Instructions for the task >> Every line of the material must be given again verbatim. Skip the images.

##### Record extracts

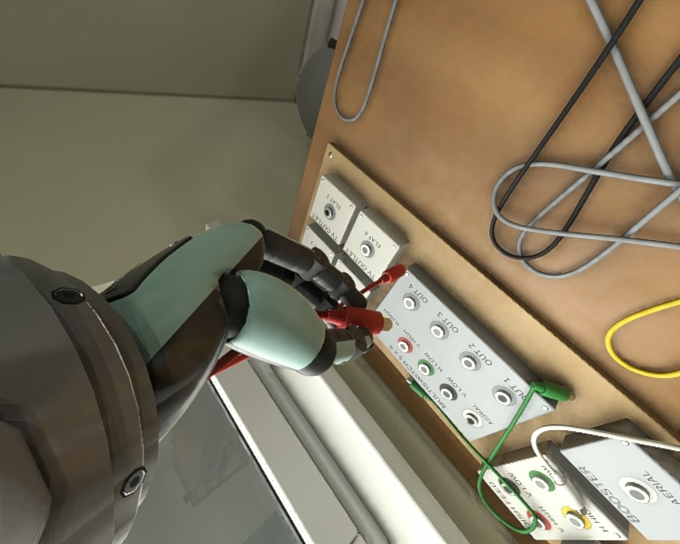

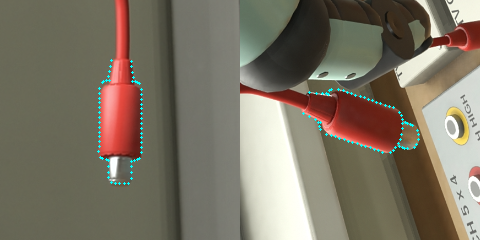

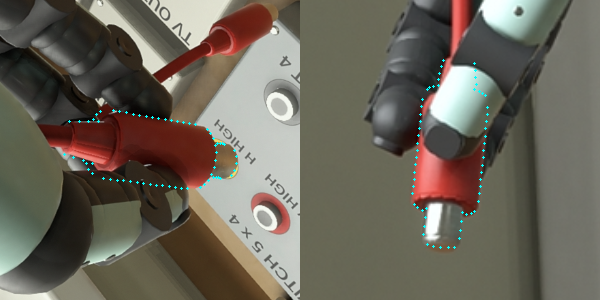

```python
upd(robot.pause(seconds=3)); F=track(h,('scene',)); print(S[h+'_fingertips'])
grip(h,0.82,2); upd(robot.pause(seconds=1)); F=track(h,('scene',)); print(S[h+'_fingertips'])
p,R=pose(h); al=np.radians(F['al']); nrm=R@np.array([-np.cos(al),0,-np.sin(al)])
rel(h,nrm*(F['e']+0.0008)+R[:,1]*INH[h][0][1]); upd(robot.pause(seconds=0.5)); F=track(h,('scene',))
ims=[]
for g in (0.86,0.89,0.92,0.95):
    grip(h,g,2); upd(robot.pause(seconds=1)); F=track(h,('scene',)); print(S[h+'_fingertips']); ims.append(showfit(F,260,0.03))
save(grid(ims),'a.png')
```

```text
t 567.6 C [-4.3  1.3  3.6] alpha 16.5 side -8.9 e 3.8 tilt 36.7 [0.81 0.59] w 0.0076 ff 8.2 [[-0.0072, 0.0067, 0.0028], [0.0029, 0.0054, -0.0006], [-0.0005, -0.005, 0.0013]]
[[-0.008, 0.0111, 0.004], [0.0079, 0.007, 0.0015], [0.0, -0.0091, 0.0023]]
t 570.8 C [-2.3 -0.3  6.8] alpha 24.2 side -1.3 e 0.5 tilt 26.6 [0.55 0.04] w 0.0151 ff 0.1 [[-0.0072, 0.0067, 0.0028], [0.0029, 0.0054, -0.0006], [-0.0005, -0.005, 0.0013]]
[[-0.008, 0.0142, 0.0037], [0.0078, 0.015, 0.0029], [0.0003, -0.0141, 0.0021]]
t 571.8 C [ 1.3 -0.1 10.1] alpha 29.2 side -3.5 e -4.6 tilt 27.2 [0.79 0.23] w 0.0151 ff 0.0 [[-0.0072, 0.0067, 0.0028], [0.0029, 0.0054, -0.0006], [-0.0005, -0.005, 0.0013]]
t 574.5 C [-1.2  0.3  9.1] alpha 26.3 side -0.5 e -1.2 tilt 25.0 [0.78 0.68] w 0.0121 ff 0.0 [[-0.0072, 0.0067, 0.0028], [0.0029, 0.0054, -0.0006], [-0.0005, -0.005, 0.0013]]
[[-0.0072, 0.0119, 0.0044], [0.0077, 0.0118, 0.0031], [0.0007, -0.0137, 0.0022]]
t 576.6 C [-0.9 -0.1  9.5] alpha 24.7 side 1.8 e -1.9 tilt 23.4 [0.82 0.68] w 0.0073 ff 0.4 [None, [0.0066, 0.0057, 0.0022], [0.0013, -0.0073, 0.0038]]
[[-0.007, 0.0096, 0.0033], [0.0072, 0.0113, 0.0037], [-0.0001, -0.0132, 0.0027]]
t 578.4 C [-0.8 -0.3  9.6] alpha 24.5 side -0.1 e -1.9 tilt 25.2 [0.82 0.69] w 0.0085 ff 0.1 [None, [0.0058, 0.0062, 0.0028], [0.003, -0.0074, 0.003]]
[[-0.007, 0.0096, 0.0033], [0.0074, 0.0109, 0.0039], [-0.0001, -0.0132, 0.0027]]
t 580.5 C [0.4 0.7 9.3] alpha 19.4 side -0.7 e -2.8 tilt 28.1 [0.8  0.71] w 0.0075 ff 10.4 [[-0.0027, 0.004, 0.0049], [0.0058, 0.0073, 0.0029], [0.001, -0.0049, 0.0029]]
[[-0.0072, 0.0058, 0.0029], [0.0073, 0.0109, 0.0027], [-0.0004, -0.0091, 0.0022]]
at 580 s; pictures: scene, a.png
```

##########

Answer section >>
```python
upd(robot.pause(seconds=3)); F=track(h,('scene',)); print(S[h+'_fingertips'])
grip(h,0.82,2); upd(robot.pause(seconds=1)); F=track(h,('scene',)); print(S[h+'_fingertips'])
p,R=pose(h); al=np.radians(F['al']); nrm=R@np.array([-np.cos(al),0,-np.sin(al)])
rel(h,nrm*(F['e']+0.0008)+R[:,1]*INH[h][0][1]); upd(robot.pause(seconds=0.5)); F=track(h,('scene',))
ims=[]
for g in (0.86,0.89,0.92,0.95):
    grip(h,g,2); upd(robot.pause(seconds=1)); F=track(h,('scene',)); print(S[h+'_fingertips']); ims.append(showfit(F,260,0.03))
save(grid(ims),'a.png')
```

```text
t 567.6 C [-4.3  1.3  3.6] alpha 16.5 side -8.9 e 3.8 tilt 36.7 [0.81 0.59] w 0.0076 ff 8.2 [[-0.0072, 0.0067, 0.0028], [0.0029, 0.0054, -0.0006], [-0.0005, -0.005, 0.0013]]
[[-0.008, 0.0111, 0.004], [0.0079, 0.007, 0.0015], [0.0, -0.0091, 0.0023]]
t 570.8 C [-2.3 -0.3  6.8] alpha 24.2 side -1.3 e 0.5 tilt 26.6 [0.55 0.04] w 0.0151 ff 0.1 [[-0.0072, 0.0067, 0.0028], [0.0029, 0.0054, -0.0006], [-0.0005, -0.005, 0.0013]]
[[-0.008, 0.0142, 0.0037], [0.0078, 0.015, 0.0029], [0.0003, -0.0141, 0.0021]]
t 571.8 C [ 1.3 -0.1 10.1] alpha 29.2 side -3.5 e -4.6 tilt 27.2 [0.79 0.23] w 0.0151 ff 0.0 [[-0.0072, 0.0067, 0.0028], [0.0029, 0.0054, -0.0006], [-0.0005, -0.005, 0.0013]]
t 574.5 C [-1.2  0.3  9.1] alpha 26.3 side -0.5 e -1.2 tilt 25.0 [0.78 0.68] w 0.0121 ff 0.0 [[-0.0072, 0.0067, 0.0028], [0.0029, 0.0054, -0.0006], [-0.0005, -0.005, 0.0013]]
[[-0.0072, 0.0119, 0.0044], [0.0077, 0.0118, 0.0031], [0.0007, -0.0137, 0.0022]]
t 576.6 C [-0.9 -0.1  9.5] alpha 24.7 side 1.8 e -1.9 tilt 23.4 [0.82 0.68] w 0.0073 ff 0.4 [None, [0.0066, 0.0057, 0.0022], [0.0013, -0.0073, 0.0038]]
[[-0.007, 0.0096, 0.0033], [0.0072, 0.0113, 0.0037], [-0.0001, -0.0132, 0.0027]]
t 578.4 C [-0.8 -0.3  9.6] alpha 24.5 side -0.1 e -1.9 tilt 25.2 [0.82 0.69] w 0.0085 ff 0.1 [None, [0.0058, 0.0062, 0.0028], [0.003, -0.0074, 0.003]]
[[-0.007, 0.0096, 0.0033], [0.0074, 0.0109, 0.0039], [-0.0001, -0.0132, 0.0027]]
t 580.5 C [0.4 0.7 9.3] alpha 19.4 side -0.7 e -2.8 tilt 28.1 [0.8  0.71] w 0.0075 ff 10.4 [[-0.0027, 0.004, 0.0049], [0.0058, 0.0073, 0.0029], [0.001, -0.0049, 0.0029]]
[[-0.0072, 0.0058, 0.0029], [0.0073, 0.0109, 0.0027], [-0.0004, -0.0091, 0.0022]]
at 580 s; pictures: scene, a.png
```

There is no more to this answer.